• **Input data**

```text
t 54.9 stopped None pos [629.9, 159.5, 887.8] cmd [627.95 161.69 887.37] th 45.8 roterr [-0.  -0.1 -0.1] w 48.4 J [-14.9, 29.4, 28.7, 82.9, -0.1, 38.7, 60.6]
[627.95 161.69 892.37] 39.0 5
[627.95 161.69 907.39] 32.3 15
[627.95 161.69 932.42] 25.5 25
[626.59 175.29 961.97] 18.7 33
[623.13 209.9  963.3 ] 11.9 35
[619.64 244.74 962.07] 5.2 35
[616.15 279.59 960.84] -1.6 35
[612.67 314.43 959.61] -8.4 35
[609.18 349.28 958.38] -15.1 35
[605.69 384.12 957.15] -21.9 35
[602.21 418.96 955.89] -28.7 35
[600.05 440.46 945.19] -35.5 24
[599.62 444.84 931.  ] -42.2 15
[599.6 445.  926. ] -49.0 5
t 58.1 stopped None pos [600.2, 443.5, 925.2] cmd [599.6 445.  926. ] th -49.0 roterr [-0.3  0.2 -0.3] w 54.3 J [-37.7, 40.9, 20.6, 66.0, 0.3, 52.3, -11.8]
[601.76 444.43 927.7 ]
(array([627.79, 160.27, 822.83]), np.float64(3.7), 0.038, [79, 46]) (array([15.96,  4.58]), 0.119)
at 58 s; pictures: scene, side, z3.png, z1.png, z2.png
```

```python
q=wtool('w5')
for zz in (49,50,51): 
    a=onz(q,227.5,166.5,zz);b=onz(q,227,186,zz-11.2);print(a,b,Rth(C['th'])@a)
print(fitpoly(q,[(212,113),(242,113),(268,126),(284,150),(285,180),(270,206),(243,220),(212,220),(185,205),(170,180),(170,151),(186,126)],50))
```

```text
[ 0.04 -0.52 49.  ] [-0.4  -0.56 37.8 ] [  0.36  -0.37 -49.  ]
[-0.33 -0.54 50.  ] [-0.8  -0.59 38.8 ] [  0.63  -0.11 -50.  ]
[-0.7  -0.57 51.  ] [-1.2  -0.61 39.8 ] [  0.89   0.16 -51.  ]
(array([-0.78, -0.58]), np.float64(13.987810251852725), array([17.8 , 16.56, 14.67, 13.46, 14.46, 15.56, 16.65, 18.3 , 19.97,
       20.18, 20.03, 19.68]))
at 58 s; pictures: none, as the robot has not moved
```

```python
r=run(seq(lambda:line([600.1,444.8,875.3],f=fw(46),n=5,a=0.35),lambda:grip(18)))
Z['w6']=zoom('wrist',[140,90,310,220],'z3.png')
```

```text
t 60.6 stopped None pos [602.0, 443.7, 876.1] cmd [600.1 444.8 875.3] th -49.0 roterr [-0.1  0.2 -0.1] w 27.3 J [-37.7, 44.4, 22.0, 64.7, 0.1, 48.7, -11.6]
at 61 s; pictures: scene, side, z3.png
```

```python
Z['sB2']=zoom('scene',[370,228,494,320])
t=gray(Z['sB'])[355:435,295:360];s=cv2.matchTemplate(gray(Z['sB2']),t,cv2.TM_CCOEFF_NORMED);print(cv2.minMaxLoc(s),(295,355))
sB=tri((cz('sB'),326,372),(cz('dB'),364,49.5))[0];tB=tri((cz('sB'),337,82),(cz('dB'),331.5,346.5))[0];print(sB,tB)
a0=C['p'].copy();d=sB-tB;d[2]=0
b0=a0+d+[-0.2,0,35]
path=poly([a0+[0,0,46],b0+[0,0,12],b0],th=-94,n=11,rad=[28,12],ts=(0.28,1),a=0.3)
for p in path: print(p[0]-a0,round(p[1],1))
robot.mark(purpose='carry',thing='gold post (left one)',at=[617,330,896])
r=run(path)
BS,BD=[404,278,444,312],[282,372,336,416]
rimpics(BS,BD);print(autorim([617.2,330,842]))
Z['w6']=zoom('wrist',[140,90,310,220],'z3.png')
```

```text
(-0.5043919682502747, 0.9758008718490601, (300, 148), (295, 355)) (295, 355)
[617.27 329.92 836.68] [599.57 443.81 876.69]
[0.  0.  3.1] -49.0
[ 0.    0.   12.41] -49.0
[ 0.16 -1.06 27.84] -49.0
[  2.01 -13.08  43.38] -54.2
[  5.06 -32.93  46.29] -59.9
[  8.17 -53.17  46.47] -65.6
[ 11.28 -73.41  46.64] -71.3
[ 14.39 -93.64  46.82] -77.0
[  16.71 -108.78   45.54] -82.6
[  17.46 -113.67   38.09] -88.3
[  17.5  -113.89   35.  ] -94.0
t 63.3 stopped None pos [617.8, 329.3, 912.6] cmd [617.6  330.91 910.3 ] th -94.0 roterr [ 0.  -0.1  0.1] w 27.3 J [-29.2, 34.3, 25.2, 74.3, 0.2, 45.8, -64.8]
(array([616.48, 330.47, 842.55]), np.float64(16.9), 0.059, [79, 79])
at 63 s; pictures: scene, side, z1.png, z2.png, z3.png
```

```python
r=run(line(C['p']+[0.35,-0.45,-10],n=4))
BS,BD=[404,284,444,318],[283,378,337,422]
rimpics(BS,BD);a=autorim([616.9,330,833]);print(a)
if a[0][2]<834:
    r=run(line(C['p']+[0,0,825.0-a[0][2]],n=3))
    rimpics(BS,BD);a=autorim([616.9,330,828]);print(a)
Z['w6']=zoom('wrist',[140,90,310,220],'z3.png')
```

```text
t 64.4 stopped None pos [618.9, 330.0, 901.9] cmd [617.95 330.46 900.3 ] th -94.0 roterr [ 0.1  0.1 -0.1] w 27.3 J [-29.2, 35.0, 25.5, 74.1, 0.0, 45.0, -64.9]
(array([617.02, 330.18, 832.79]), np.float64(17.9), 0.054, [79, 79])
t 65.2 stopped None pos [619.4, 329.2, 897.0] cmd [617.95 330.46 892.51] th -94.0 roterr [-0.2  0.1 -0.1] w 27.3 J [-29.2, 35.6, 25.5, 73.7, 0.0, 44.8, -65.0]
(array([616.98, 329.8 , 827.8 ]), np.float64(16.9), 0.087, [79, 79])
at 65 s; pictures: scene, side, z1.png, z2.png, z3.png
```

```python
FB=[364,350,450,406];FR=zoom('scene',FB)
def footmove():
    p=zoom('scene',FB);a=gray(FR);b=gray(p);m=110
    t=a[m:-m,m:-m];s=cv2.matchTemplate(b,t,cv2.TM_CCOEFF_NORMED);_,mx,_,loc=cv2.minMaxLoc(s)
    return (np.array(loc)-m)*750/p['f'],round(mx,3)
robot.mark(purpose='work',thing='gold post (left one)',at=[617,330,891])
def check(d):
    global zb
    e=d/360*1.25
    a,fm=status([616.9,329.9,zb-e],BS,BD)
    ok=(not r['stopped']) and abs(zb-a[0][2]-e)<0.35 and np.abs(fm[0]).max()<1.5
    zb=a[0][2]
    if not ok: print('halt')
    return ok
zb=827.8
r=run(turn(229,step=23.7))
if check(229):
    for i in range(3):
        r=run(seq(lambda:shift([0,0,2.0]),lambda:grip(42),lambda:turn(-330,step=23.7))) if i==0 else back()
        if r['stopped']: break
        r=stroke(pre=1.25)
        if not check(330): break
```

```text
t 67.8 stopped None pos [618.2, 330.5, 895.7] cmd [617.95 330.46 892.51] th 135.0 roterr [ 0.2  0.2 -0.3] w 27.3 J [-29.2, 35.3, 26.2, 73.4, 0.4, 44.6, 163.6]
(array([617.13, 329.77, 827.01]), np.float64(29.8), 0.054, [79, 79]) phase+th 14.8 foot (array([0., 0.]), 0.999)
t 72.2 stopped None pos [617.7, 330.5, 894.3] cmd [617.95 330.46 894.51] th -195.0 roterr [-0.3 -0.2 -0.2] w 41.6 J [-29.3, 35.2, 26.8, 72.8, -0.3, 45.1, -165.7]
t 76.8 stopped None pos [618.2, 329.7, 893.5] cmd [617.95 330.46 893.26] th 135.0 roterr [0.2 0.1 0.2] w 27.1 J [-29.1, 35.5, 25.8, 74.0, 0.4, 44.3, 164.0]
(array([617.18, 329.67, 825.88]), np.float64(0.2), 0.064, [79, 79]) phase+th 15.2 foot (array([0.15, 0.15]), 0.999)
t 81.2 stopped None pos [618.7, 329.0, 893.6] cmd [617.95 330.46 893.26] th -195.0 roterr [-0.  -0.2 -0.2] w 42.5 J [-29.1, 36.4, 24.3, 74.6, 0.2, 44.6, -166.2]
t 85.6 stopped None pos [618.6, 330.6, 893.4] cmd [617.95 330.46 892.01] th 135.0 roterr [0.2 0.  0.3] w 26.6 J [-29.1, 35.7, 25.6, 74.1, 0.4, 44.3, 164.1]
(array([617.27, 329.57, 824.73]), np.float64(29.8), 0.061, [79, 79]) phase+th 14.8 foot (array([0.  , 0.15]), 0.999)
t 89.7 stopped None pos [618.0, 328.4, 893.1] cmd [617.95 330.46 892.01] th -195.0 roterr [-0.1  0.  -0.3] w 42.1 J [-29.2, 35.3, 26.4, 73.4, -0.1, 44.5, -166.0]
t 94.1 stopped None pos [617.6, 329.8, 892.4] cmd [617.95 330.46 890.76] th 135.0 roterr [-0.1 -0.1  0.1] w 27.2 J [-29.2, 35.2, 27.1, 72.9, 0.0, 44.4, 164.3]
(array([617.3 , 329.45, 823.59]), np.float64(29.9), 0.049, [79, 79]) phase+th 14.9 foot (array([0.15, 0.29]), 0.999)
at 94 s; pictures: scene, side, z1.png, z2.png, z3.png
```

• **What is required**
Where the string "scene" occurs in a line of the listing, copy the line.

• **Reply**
at 58 s; pictures: scene, side, z3.png, z1.png, z2.png
at 61 s; pictures: scene, side, z3.png
Z['sB2']=zoom('scene',[370,228,494,320])
at 63 s; pictures: scene, side, z1.png, z2.png, z3.png
at 65 s; pictures: scene, side, z1.png, z2.png, z3.png
FB=[364,350,450,406];FR=zoom('scene',FB)
    p=zoom('scene',FB);a=gray(FR);b=gray(p);m=110
at 94 s; pictures: scene, side, z1.png, z2.png, z3.png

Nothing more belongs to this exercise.